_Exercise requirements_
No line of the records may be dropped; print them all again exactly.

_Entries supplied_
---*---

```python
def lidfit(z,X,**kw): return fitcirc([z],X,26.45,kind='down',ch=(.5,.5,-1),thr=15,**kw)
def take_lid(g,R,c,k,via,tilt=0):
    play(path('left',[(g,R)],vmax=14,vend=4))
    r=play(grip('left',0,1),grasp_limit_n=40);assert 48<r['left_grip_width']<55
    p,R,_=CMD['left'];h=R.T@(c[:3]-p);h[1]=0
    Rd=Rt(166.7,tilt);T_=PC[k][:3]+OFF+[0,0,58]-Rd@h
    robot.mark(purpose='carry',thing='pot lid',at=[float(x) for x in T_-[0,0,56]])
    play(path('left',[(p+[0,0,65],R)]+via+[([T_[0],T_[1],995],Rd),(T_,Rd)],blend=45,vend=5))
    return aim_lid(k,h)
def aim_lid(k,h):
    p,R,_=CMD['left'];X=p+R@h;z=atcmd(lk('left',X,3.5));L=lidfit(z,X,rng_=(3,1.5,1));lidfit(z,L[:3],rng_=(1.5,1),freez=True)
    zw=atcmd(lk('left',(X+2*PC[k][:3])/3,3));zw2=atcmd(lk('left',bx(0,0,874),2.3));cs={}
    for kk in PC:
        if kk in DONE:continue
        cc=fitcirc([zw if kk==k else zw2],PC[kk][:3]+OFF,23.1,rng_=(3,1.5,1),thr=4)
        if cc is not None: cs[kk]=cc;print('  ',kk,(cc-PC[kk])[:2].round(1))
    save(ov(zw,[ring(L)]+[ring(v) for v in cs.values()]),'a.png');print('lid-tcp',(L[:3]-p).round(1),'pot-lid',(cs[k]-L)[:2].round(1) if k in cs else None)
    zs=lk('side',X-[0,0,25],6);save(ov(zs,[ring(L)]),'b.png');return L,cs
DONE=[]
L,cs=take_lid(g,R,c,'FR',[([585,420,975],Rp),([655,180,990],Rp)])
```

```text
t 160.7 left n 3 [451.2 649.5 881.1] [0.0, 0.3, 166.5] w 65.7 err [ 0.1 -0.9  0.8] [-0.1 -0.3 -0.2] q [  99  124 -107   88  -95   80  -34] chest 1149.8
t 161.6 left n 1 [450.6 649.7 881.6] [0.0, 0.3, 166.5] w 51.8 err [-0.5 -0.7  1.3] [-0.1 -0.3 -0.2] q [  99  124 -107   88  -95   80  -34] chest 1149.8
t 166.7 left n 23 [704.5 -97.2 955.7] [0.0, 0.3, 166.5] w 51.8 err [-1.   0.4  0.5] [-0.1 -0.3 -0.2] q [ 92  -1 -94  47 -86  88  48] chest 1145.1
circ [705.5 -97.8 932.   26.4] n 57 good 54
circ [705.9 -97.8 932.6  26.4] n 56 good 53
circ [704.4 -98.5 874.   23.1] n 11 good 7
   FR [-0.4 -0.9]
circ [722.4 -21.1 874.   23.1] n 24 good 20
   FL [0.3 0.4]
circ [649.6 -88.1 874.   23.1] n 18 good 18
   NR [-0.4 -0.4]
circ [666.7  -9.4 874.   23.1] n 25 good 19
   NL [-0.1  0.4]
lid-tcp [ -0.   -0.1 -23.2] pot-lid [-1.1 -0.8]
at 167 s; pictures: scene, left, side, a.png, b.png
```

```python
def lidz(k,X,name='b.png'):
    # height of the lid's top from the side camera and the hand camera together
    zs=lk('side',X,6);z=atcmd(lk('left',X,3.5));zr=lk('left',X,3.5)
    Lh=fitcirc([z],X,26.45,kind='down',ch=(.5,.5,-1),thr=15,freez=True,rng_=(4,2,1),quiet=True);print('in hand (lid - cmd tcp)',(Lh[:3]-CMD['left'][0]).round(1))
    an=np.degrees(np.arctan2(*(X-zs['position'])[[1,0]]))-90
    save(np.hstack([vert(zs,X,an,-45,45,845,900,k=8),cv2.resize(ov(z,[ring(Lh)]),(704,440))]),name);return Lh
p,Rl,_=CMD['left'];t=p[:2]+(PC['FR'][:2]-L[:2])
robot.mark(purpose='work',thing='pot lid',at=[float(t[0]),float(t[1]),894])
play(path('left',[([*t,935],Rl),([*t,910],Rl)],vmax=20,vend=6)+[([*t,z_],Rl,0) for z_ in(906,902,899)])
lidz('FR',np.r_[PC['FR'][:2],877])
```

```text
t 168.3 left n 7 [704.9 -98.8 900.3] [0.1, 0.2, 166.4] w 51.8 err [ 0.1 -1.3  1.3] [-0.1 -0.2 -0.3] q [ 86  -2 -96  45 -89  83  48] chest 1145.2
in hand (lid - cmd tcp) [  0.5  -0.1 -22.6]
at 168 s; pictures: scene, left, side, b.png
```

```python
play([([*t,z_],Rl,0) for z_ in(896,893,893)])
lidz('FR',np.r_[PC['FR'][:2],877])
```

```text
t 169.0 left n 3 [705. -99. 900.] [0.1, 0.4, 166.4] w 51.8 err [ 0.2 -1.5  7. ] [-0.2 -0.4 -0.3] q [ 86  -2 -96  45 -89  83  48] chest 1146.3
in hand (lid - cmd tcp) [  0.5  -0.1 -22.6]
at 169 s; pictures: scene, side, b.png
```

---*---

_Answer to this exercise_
```python
def lidfit(z,X,**kw): return fitcirc([z],X,26.45,kind='down',ch=(.5,.5,-1),thr=15,**kw)
def take_lid(g,R,c,k,via,tilt=0):
    play(path('left',[(g,R)],vmax=14,vend=4))
    r=play(grip('left',0,1),grasp_limit_n=40);assert 48<r['left_grip_width']<55
    p,R,_=CMD['left'];h=R.T@(c[:3]-p);h[1]=0
    Rd=Rt(166.7,tilt);T_=PC[k][:3]+OFF+[0,0,58]-Rd@h
    robot.mark(purpose='carry',thing='pot lid',at=[float(x) for x in T_-[0,0,56]])
    play(path('left',[(p+[0,0,65],R)]+via+[([T_[0],T_[1],995],Rd),(T_,Rd)],blend=45,vend=5))
    return aim_lid(k,h)
def aim_lid(k,h):
    p,R,_=CMD['left'];X=p+R@h;z=atcmd(lk('left',X,3.5));L=lidfit(z,X,rng_=(3,1.5,1));lidfit(z,L[:3],rng_=(1.5,1),freez=True)
    zw=atcmd(lk('left',(X+2*PC[k][:3])/3,3));zw2=atcmd(lk('left',bx(0,0,874),2.3));cs={}
    for kk in PC:
        if kk in DONE:continue
        cc=fitcirc([zw if kk==k else zw2],PC[kk][:3]+OFF,23.1,rng_=(3,1.5,1),thr=4)
        if cc is not None: cs[kk]=cc;print('  ',kk,(cc-PC[kk])[:2].round(1))
    save(ov(zw,[ring(L)]+[ring(v) for v in cs.values()]),'a.png');print('lid-tcp',(L[:3]-p).round(1),'pot-lid',(cs[k]-L)[:2].round(1) if k in cs else None)
    zs=lk('side',X-[0,0,25],6);save(ov(zs,[ring(L)]),'b.png');return L,cs
DONE=[]
L,cs=take_lid(g,R,c,'FR',[([585,420,975],Rp),([655,180,990],Rp)])
```

```text
t 160.7 left n 3 [451.2 649.5 881.1] [0.0, 0.3, 166.5] w 65.7 err [ 0.1 -0.9  0.8] [-0.1 -0.3 -0.2] q [  99  124 -107   88  -95   80  -34] chest 1149.8
t 161.6 left n 1 [450.6 649.7 881.6] [0.0, 0.3, 166.5] w 51.8 err [-0.5 -0.7  1.3] [-0.1 -0.3 -0.2] q [  99  124 -107   88  -95   80  -34] chest 1149.8
t 166.7 left n 23 [704.5 -97.2 955.7] [0.0, 0.3, 166.5] w 51.8 err [-1.   0.4  0.5] [-0.1 -0.3 -0.2] q [ 92  -1 -94  47 -86  88  48] chest 1145.1
circ [705.5 -97.8 932.   26.4] n 57 good 54
circ [705.9 -97.8 932.6  26.4] n 56 good 53
circ [704.4 -98.5 874.   23.1] n 11 good 7
   FR [-0.4 -0.9]
circ [722.4 -21.1 874.   23.1] n 24 good 20
   FL [0.3 0.4]
circ [649.6 -88.1 874.   23.1] n 18 good 18
   NR [-0.4 -0.4]
circ [666.7  -9.4 874.   23.1] n 25 good 19
   NL [-0.1  0.4]
lid-tcp [ -0.   -0.1 -23.2] pot-lid [-1.1 -0.8]
at 167 s; pictures: scene, left, side, a.png, b.png
```

```python
def lidz(k,X,name='b.png'):
    # height of the lid's top from the side camera and the hand camera together
    zs=lk('side',X,6);z=atcmd(lk('left',X,3.5));zr=lk('left',X,3.5)
    Lh=fitcirc([z],X,26.45,kind='down',ch=(.5,.5,-1),thr=15,freez=True,rng_=(4,2,1),quiet=True);print('in hand (lid - cmd tcp)',(Lh[:3]-CMD['left'][0]).round(1))
    an=np.degrees(np.arctan2(*(X-zs['position'])[[1,0]]))-90
    save(np.hstack([vert(zs,X,an,-45,45,845,900,k=8),cv2.resize(ov(z,[ring(Lh)]),(704,440))]),name);return Lh
p,Rl,_=CMD['left'];t=p[:2]+(PC['FR'][:2]-L[:2])
robot.mark(purpose='work',thing='pot lid',at=[float(t[0]),float(t[1]),894])
play(path('left',[([*t,935],Rl),([*t,910],Rl)],vmax=20,vend=6)+[([*t,z_],Rl,0) for z_ in(906,902,899)])
lidz('FR',np.r_[PC['FR'][:2],877])
```

```text
t 168.3 left n 7 [704.9 -98.8 900.3] [0.1, 0.2, 166.4] w 51.8 err [ 0.1 -1.3  1.3] [-0.1 -0.2 -0.3] q [ 86  -2 -96  45 -89  83  48] chest 1145.2
in hand (lid - cmd tcp) [  0.5  -0.1 -22.6]
at 168 s; pictures: scene, left, side, b.png
```

```python
play([([*t,z_],Rl,0) for z_ in(896,893,893)])
lidz('FR',np.r_[PC['FR'][:2],877])
```

```text
t 169.0 left n 3 [705. -99. 900.] [0.1, 0.4, 166.4] w 51.8 err [ 0.2 -1.5  7. ] [-0.2 -0.4 -0.3] q [ 86  -2 -96  45 -89  83  48] chest 1146.3
in hand (lid - cmd tcp) [  0.5  -0.1 -22.6]
at 169 s; pictures: scene, side, b.png
```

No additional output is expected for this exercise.